In sum, the Court has concluded that section 302(b) of TBOR 2, 110 Stat. 1458, which provides that section 6404(g) applies "to requests for abatement after the date of the enactment of this Act", limits the Court's jurisdiction to the review of the denial of requests for abatement of interest where the denial occurs after July 30, 1996. See White v. Commissioner, supra; Banat v. Commissioner, supra.

Consistent with White v. Commissioner, supra, and Banat v. Commissioner, supra, the Court lacks jurisdiction to review respondent's March 1996 denial of petitioners' request for abatement of interest filed in September 1995. Moreover, we agree with respondent that petitioners' resubmission of their request for abatement of interest to respondent on January 16, 1998, which presented the same claim and ground for relief as their prior submissions, does not provide a basis for the Court to exercise jurisdiction over the petition filed herein.

Although section 302(b) of TBOR 2 does not expressly address whether a taxpayer may invoke the Court's jurisdiction by resubmitting a previously denied request for abatement of interest after the effective date of section 6404(g), we are not persuaded that Congress intended for section 6404(g) to confer jurisdiction in these circumstances. Were we to hold otherwise, the effective date provision, like a limitations period, would fail to perform its purpose inasmuch as it could be defeated by the simple expedient of filing in succession duplicative claims. Cf. Trohimovich v. Commissioner, 776 F.2d 873 (9th Cir. 1985); Huettl v. United States, 675 F.2d 239 (9th Cir. 1982). Consequently, we reject petitioners' contention that the resubmission of their request for abatement of interest and the denial or rejection of their claim after the effective date of section 6404(g) provides a basis for the Court to exercise jurisdiction in this case.

The record in this case indicates that some of respondent's agents may have given petitioners erroneous advice respecting their right to file a petition for review with the Court. Assuming for the sake of argument that petitioners were erroneously advised to file the petition herein, erroneous advice does not provide a basis for the Court to exercise jurisdiction over a matter not authorized by statute. See Odend'hal v.
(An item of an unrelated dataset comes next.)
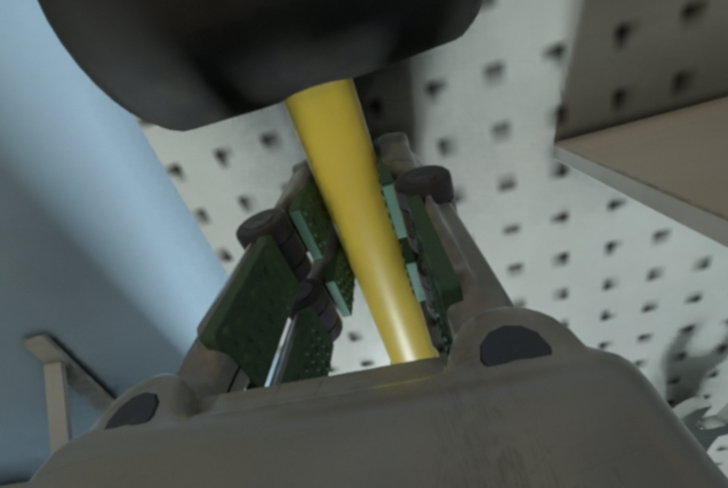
Commissioner, 95 T.C. 617, 624 (1990); Kraft v. Commissioner, T.C. Memo. 1997-476.

Respondent presents an alternative argument that the Court lacks jurisdiction on the ground that the April 1, 1998, letter does not constitute a final determination within the meaning of section 6404(g)(1). In the April 1, 1998, letter, respondent indicated that he was "rejecting" petitioner's claim and that the letter was not a "denial" and did not constitute a "notice of final determination letter". Consistent with our holding that the Court lacks jurisdiction over a claim for abatement of interest that has been resubmitted to respondent after having been filed by a taxpayer and denied by respondent prior to the effective date of section 6404(g)(1), we need not decide the question of whether the April 1, 1998, letter constitutes a final determination within the meaning of said provisions.

Consistent with the preceding discussion, we shall grant respondent's motion to dismiss for lack of jurisdiction.

To reflect the foregoing,

An order will be entered granting respondent's

motion to dismiss for lack of jurisdiction.